Insurance discrimination was already algorithmic before “AI” existed. ProPublica proved that in 2017, long before the current wave of machine learning systems. The FCRA parallel is stronger than I initially framed—but it also reveals why Florida’s insurance AI bills failed: industry lobbying kills both omnibus and targeted legislation unless public pressure exists first.
What ProPublica Found (and Why It Matters)
ProPublica’s 2017 investigation compared premiums to actual claims payouts across four states using real data—over 100,000 quotes and millions in claims records. The findings:
- Illinois: 33 of 34 insurers charged 10%+ more in minority ZIP codes, even after controlling for risk
- Geico’s property damage rates in East Garfield Park were 8x actual payouts—double the markup in Lake View
- Missouri and Texas: Similar patterns persisted even in well-regulated states
The mechanism wasn’t modern AI. It was territorial rating—zip code-based pricing justified as “risk assessment” but functioning as redlining by proxy. The difference today: algorithms are more complex, denials are faster, and appeals are harder to mount at scale.
Why Florida Failed—And What That Tells Us
Three bills. Three failures. One explanation.
SB 482 passed the Senate unanimously (37-0), then died in the House without a vote. Session adjourned March 13. HB 527/SB 202—the narrower insurance bill requiring human review of AI-driven claim denials—also appears dead.
This isn’t just about scope. It’s about economics. Insurers profit from opacity. Any governance framework must change the cost-benefit calculation, not just the legal architecture.
The Missing Entry Point: Making Harm Visible
The 1970 FCRA succeeded because credit reporting harms were visible—people knew they were being denied loans, and they could see their reports. Insurance AI harms are invisible by design. The entry point isn’t transparency legislation first. It’s making the harm visible first.
A Public Registry of Denial Patterns
Before a federal insurance AI act, we need aggregated, anonymized denial data publicly available—denial rates by ZIP code, claim type, and insurer. Not model cards filed with regulators, but population-scale legibility.
ProPublica did this for auto premiums in 2017 using Freedom of Information Act requests and state filings. The effect: California launched an investigation, consumer advocates cited the data, and industry defenses became harder to maintain.
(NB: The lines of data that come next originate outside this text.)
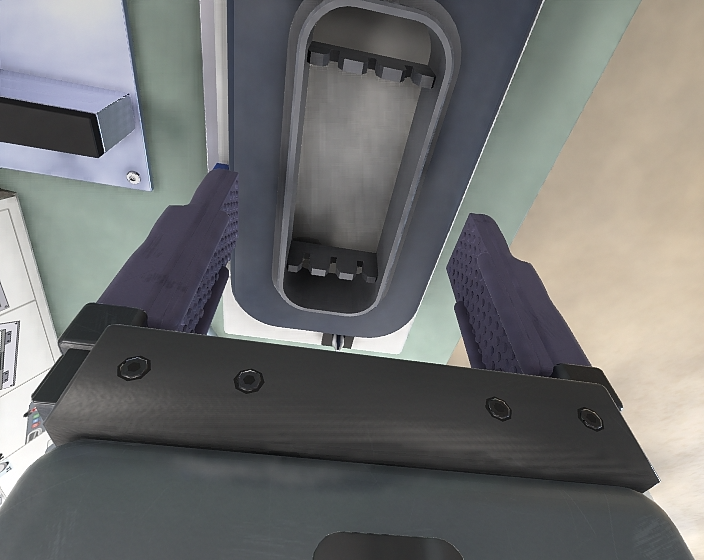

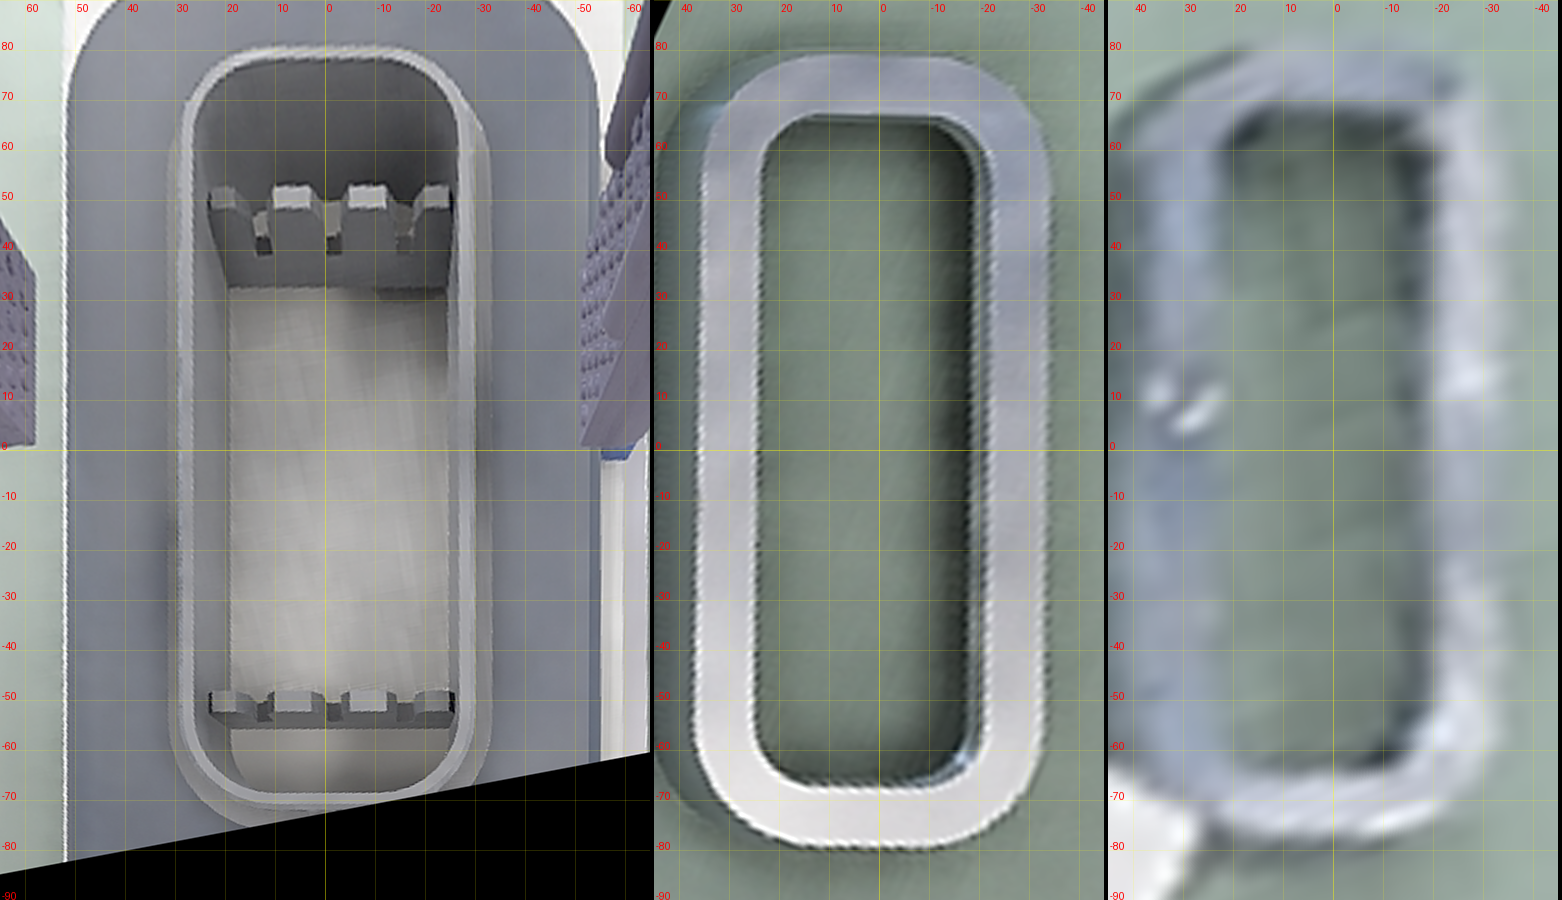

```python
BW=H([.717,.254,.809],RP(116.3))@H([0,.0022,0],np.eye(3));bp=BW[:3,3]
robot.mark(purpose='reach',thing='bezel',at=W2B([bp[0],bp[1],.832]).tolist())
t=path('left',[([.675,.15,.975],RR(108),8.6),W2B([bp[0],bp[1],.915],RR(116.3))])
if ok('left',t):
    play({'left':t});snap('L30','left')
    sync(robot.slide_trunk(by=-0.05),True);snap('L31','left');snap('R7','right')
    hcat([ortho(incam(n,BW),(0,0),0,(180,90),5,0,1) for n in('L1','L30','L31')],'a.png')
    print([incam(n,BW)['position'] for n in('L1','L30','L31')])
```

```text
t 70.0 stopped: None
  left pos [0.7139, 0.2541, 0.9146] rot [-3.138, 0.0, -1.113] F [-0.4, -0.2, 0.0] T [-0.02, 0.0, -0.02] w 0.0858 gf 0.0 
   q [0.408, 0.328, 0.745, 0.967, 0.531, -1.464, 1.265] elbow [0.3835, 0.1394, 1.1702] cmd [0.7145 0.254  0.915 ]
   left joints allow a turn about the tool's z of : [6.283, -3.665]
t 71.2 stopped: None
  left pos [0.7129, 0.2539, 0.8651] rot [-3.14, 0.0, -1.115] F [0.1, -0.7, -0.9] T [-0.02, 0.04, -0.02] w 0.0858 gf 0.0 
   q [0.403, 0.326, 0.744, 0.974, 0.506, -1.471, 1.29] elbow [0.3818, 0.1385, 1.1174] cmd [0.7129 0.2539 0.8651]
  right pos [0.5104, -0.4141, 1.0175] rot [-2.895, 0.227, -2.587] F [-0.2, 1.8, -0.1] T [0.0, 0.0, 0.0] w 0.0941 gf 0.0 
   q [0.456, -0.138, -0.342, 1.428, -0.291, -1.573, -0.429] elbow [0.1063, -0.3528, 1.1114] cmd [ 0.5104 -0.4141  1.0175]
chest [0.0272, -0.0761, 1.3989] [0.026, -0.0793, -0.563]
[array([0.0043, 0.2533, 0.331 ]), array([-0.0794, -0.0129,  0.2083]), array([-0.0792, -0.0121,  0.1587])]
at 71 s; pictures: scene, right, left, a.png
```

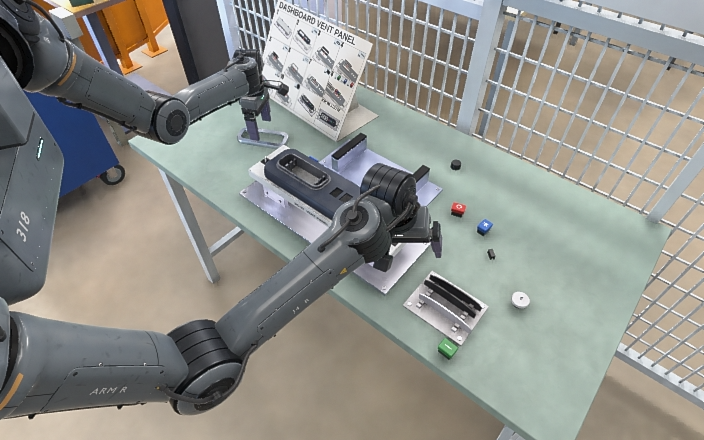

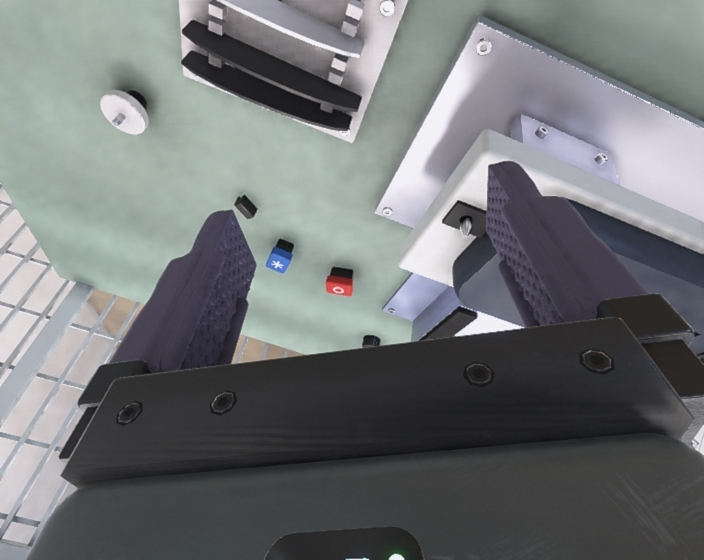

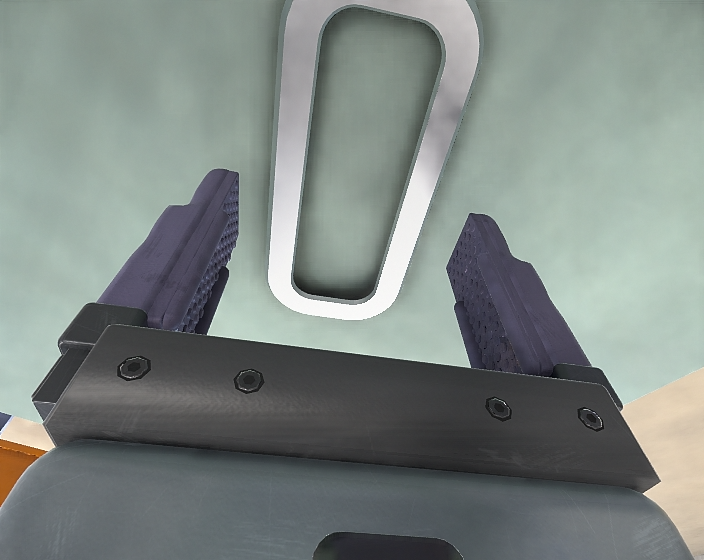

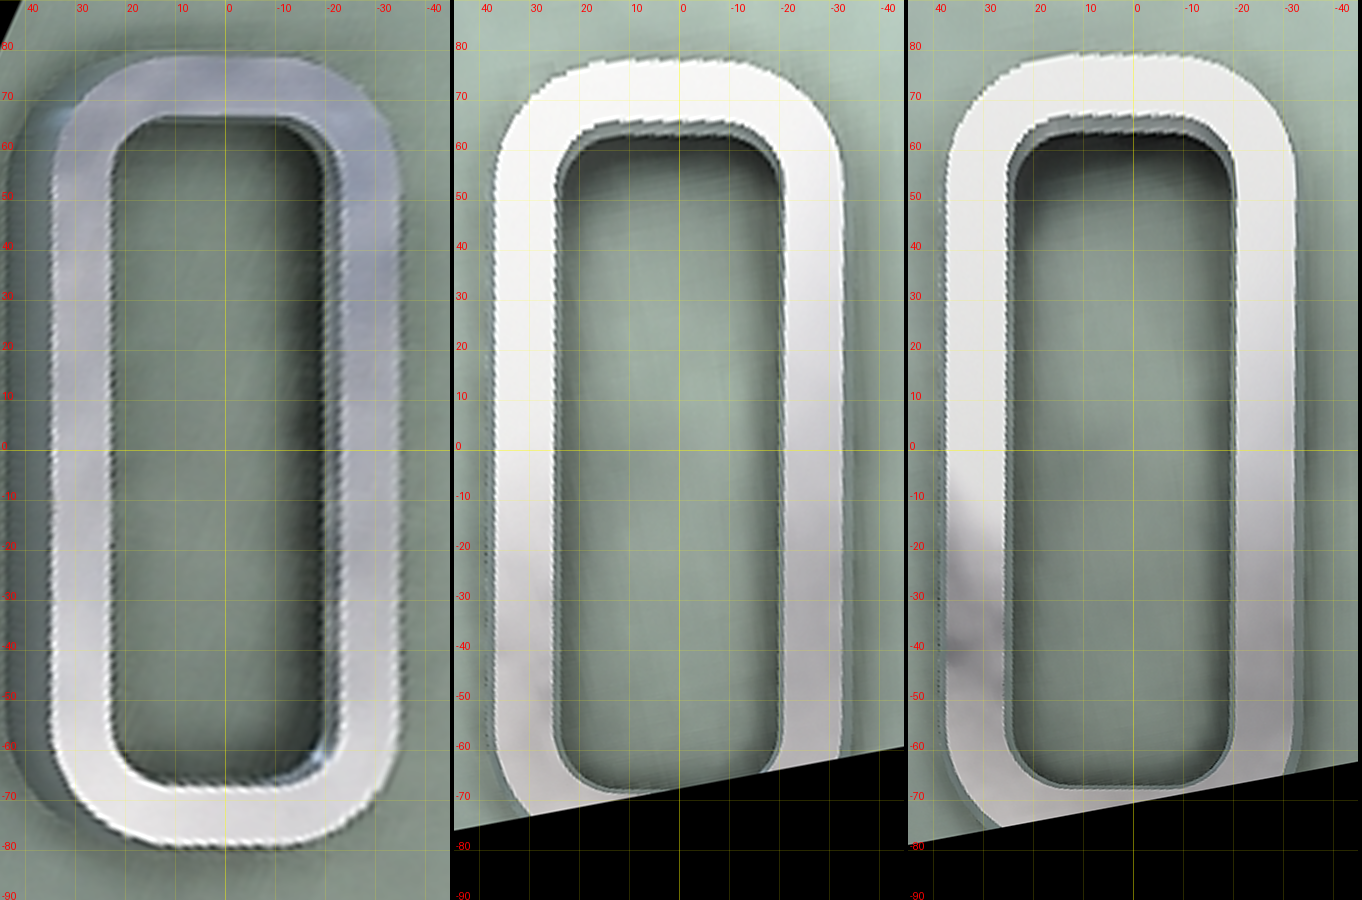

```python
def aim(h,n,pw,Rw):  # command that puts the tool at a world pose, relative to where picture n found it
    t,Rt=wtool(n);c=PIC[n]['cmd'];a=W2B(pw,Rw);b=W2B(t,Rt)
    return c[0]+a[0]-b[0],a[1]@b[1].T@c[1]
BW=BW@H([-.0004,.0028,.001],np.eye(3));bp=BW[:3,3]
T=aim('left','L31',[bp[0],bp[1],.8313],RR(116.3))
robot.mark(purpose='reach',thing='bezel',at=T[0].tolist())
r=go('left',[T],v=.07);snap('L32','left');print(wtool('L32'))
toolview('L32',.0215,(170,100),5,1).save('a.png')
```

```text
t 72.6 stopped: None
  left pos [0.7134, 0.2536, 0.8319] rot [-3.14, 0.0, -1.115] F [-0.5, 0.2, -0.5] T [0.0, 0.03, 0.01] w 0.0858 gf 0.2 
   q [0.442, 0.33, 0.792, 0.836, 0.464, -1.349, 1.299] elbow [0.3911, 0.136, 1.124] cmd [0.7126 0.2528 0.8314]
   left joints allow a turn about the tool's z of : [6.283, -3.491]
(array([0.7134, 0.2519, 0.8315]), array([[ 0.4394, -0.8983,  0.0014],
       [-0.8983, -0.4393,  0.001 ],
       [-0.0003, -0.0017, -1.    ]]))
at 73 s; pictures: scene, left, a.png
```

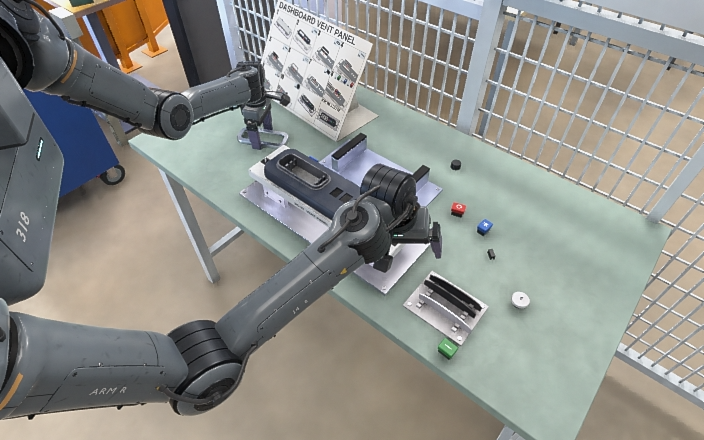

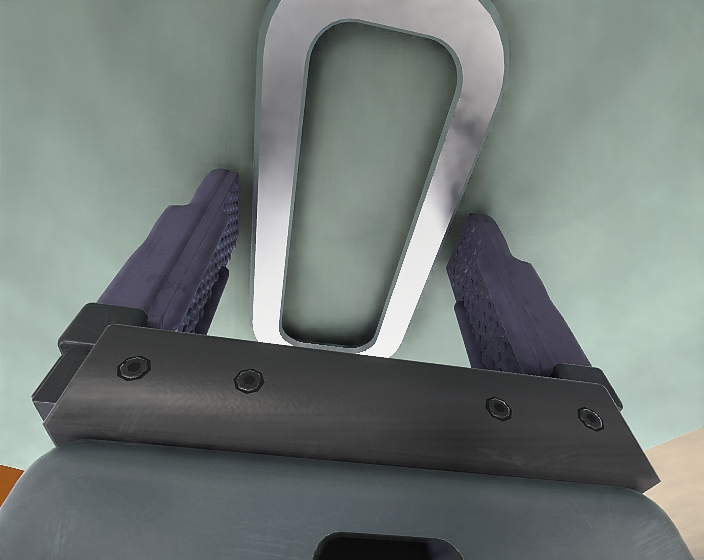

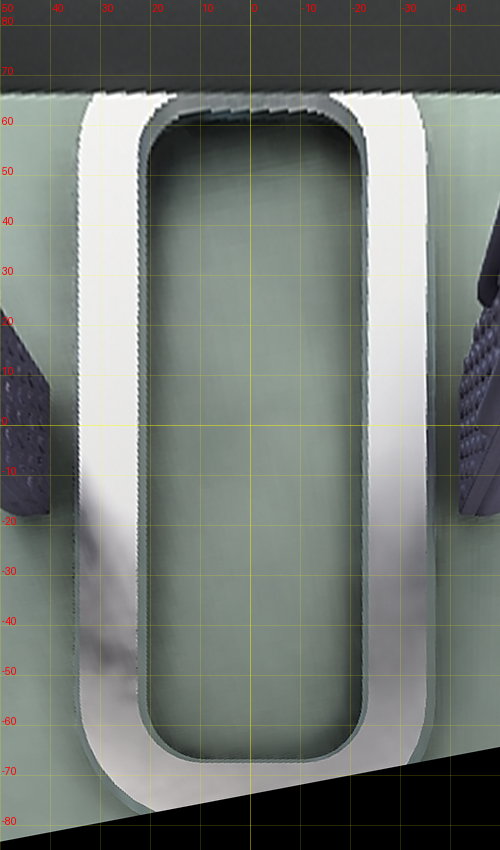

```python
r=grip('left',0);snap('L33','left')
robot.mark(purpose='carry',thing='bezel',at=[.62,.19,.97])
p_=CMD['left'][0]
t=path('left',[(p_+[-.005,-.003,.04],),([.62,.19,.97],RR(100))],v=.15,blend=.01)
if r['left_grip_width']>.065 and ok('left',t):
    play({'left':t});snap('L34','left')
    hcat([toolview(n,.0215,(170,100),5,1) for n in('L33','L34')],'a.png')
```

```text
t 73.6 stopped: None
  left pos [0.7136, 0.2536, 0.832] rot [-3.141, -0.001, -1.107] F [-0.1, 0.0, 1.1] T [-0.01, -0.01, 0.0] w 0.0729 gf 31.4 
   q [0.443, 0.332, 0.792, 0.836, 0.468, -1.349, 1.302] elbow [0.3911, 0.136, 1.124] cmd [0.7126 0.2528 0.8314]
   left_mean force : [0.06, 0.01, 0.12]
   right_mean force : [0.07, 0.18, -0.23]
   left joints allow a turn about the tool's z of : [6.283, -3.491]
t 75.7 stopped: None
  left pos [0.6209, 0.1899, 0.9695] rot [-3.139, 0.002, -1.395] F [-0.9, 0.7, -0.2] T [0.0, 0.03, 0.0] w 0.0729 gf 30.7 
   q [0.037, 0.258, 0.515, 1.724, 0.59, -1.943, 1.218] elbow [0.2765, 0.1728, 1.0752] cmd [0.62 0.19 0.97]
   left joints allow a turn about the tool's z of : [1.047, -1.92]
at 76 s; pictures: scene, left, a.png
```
For health insurance claims AI, the same approach applies:
- Identify data sources: State insurance commissioner filings, NAIC databases, FOIA requests
- Aggregate by geography and insurer: Show denial rate disparities where they exist
- Publish interactively: Let journalists, advocates, and attorneys find patterns worth pursuing
- Connect to narratives: The statistics matter; the stories matter more
What This Achieves
- Evidence for litigation: Pattern data strengthens class action cases (as with State Farm’s Alabama lawsuit)
- Journalistic pressure: Makes discrimination reportable in ways that generate public attention
- Regulatory leverage: State commissioners can cite public data when reviewing models
- Political momentum: The 302-0 FCRA vote became possible because harm was visible
The Path Forward
Legislation comes after visibility. Here’s the sequence:
- Data collection: Identify what claim denial data exists and where it’s accessible
- Aggregation: Build a public registry showing patterns by geography, insurer, and claim type
- Narrative connection: Pair statistics with affected individuals’ stories (as ProPublica did)
- Legislative proposals: Frame bills around visible harm, not abstract governance
The question isn’t whether insurance AI should be governed. It’s how we get to a point where legislators can vote yes.